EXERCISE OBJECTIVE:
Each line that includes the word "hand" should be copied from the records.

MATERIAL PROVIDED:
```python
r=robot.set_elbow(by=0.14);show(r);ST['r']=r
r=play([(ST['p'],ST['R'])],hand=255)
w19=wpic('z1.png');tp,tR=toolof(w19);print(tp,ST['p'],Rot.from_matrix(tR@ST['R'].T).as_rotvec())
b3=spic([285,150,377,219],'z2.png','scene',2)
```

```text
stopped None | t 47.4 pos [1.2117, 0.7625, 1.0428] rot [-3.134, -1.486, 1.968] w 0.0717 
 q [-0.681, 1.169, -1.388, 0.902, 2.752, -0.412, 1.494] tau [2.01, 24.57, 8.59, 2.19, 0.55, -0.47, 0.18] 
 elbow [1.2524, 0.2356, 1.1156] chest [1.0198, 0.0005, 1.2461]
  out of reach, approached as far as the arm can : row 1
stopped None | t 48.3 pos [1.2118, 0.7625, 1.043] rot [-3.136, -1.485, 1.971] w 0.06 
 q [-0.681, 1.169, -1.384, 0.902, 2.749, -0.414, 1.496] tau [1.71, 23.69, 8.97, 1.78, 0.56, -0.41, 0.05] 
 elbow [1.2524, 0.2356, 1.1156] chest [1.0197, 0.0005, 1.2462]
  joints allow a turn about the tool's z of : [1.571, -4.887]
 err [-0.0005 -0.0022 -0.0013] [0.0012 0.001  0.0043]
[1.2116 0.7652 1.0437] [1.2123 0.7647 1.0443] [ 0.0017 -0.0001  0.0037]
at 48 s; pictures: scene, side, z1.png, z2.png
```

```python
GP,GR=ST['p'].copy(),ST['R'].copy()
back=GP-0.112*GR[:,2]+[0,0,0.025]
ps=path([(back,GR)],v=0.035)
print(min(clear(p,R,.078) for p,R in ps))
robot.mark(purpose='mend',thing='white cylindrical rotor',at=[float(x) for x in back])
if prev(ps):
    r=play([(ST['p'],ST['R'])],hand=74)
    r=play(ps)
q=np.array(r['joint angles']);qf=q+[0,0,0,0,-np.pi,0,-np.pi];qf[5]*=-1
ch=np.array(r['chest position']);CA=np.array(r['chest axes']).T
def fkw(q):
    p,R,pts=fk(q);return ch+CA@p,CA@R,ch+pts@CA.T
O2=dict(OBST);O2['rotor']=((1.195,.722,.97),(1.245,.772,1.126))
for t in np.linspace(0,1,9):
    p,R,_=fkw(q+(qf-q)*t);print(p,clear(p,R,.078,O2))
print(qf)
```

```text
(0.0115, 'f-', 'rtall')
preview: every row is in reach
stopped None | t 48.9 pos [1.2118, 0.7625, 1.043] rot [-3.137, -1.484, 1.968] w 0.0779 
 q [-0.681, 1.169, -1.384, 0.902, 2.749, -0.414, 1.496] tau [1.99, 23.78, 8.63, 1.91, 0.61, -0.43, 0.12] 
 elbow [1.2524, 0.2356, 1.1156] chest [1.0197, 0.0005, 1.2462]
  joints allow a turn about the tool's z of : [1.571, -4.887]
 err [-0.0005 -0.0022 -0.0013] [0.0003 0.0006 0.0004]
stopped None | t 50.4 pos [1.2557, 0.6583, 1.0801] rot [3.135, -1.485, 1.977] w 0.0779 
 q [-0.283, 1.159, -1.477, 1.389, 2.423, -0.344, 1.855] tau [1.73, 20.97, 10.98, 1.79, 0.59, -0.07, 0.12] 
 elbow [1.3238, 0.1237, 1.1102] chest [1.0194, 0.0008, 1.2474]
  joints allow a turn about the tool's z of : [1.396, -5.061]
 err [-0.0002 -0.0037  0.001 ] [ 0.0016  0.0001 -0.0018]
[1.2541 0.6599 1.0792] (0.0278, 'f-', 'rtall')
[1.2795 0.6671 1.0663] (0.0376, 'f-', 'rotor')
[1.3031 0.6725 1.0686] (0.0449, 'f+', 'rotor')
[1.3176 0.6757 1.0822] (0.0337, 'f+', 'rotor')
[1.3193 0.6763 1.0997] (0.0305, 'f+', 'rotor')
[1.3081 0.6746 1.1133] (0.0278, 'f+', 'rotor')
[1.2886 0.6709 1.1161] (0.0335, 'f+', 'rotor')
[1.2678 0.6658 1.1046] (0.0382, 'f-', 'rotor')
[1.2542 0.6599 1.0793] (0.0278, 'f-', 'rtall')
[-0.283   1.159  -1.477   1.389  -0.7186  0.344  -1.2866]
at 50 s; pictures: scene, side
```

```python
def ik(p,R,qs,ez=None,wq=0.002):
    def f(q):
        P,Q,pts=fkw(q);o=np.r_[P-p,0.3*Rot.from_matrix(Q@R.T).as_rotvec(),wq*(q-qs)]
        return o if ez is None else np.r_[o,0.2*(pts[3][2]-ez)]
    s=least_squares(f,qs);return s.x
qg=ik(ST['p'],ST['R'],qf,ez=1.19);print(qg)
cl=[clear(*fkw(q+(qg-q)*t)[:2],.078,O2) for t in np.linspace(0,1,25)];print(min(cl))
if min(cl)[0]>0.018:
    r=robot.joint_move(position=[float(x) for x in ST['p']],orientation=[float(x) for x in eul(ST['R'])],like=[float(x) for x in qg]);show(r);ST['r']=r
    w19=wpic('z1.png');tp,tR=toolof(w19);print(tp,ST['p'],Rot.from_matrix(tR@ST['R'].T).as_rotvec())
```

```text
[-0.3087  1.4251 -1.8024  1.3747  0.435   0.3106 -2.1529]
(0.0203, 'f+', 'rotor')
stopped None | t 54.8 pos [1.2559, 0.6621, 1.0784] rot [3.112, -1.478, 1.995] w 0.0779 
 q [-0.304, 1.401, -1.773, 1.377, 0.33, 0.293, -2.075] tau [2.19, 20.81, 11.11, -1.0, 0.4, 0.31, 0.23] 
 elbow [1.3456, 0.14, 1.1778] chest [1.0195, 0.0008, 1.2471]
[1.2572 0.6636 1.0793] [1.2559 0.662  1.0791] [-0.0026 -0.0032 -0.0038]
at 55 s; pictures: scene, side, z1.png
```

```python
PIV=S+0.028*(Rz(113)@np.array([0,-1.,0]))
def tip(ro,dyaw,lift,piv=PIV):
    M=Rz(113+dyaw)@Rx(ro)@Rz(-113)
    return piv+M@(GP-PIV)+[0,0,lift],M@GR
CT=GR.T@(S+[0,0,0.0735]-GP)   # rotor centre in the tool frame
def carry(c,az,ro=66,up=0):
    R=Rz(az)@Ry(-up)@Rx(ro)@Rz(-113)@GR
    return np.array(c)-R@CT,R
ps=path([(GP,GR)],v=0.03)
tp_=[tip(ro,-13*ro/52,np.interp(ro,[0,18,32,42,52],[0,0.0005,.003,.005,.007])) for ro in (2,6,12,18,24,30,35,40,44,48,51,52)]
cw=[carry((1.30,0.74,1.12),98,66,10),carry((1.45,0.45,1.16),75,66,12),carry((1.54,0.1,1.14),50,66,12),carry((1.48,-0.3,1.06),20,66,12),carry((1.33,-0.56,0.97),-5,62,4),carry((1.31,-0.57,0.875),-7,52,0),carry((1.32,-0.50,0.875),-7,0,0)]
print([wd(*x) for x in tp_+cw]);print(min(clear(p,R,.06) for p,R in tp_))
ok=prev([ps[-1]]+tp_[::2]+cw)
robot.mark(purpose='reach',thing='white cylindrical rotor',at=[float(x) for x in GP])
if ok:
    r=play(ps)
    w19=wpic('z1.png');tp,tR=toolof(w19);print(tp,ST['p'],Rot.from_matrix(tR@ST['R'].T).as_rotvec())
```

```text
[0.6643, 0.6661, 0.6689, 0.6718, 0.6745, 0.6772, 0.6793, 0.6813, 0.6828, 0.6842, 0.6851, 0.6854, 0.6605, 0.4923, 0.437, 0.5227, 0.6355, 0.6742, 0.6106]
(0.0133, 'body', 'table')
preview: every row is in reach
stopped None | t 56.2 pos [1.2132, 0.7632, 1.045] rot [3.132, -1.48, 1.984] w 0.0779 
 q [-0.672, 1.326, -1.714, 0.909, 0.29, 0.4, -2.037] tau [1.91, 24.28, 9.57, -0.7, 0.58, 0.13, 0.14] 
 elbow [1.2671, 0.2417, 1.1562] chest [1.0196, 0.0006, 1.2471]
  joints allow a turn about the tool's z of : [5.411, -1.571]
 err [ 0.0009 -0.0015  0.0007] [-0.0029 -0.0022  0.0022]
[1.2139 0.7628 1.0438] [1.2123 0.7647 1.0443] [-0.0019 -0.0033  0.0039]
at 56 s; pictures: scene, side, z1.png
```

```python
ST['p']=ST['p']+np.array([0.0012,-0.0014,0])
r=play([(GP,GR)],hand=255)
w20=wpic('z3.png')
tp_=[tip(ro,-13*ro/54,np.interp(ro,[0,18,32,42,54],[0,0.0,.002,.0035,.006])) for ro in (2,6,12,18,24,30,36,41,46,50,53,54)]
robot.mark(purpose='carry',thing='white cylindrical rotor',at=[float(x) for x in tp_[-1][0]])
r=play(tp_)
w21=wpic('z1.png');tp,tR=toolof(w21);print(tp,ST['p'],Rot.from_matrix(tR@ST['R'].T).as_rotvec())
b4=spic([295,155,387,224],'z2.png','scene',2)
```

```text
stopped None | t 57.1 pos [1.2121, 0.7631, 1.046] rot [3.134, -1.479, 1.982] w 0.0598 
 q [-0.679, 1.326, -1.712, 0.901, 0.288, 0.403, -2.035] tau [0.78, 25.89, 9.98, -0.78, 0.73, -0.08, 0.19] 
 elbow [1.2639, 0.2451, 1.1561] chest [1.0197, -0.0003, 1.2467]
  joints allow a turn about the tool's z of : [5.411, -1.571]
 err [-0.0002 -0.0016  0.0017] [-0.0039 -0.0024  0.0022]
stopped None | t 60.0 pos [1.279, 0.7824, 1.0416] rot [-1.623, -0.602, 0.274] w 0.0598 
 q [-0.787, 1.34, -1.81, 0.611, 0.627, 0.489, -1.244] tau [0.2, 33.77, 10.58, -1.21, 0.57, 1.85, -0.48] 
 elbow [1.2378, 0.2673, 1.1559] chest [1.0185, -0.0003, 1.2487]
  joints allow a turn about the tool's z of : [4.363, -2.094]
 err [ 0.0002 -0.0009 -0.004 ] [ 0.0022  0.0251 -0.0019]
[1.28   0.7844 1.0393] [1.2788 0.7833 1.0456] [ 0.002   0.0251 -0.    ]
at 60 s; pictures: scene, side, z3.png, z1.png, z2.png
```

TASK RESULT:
r=play([(ST['p'],ST['R'])],hand=255)
    r=play([(ST['p'],ST['R'])],hand=74)
r=play([(GP,GR)],hand=255)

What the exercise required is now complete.